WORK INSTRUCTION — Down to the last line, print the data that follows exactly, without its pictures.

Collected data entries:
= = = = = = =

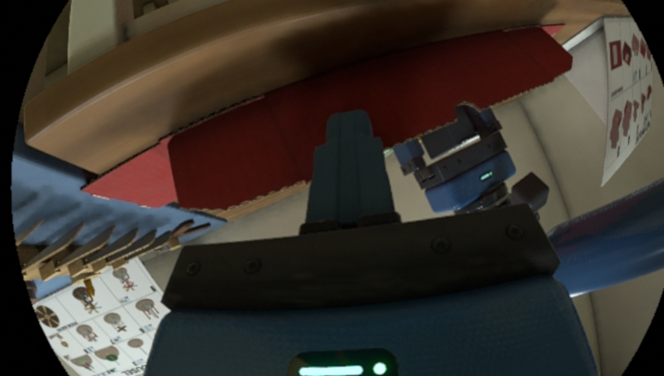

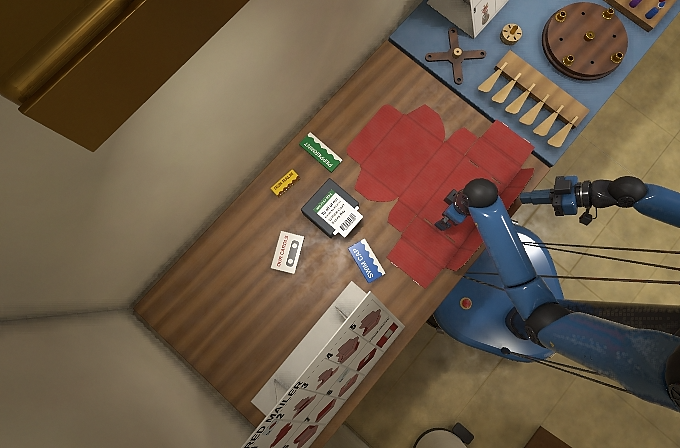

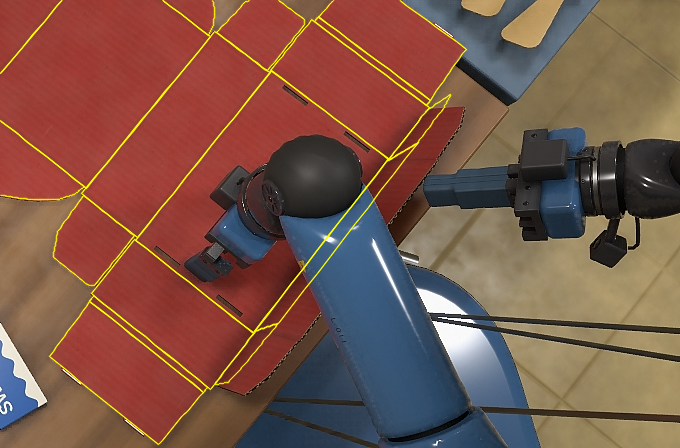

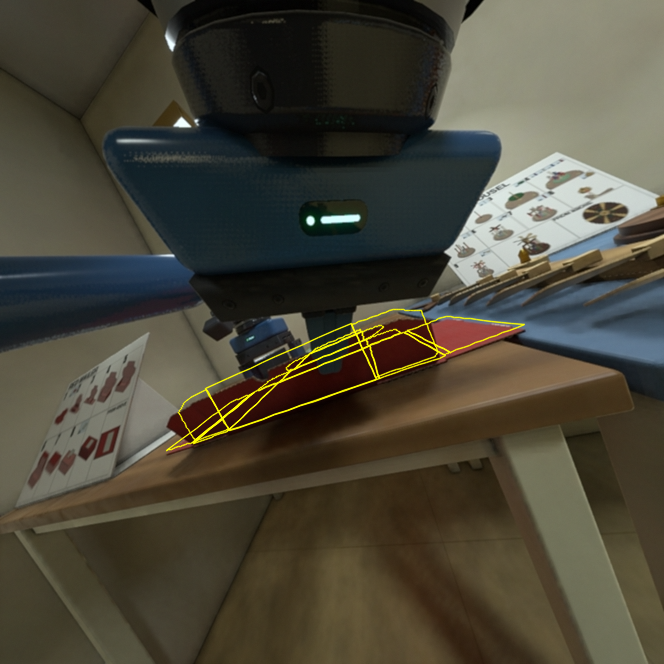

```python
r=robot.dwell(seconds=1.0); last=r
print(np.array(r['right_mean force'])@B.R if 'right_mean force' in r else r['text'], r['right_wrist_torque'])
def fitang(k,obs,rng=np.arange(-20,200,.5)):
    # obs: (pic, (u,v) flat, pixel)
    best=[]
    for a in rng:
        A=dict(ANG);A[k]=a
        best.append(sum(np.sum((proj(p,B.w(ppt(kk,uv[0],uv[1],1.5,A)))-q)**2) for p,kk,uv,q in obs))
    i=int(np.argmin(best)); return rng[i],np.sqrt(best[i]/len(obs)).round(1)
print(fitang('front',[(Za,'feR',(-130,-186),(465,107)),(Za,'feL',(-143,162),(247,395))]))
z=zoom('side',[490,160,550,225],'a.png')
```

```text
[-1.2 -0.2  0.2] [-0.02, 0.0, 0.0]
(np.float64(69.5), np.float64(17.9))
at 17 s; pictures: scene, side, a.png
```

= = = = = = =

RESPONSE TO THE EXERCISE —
```python
r=robot.dwell(seconds=1.0); last=r
print(np.array(r['right_mean force'])@B.R if 'right_mean force' in r else r['text'], r['right_wrist_torque'])
def fitang(k,obs,rng=np.arange(-20,200,.5)):
    # obs: (pic, (u,v) flat, pixel)
    best=[]
    for a in rng:
        A=dict(ANG);A[k]=a
        best.append(sum(np.sum((proj(p,B.w(ppt(kk,uv[0],uv[1],1.5,A)))-q)**2) for p,kk,uv,q in obs))
    i=int(np.argmin(best)); return rng[i],np.sqrt(best[i]/len(obs)).round(1)
print(fitang('front',[(Za,'feR',(-130,-186),(465,107)),(Za,'feL',(-143,162),(247,395))]))
z=zoom('side',[490,160,550,225],'a.png')
```

```text
[-1.2 -0.2  0.2] [-0.02, 0.0, 0.0]
(np.float64(69.5), np.float64(17.9))
at 17 s; pictures: scene, side, a.png
```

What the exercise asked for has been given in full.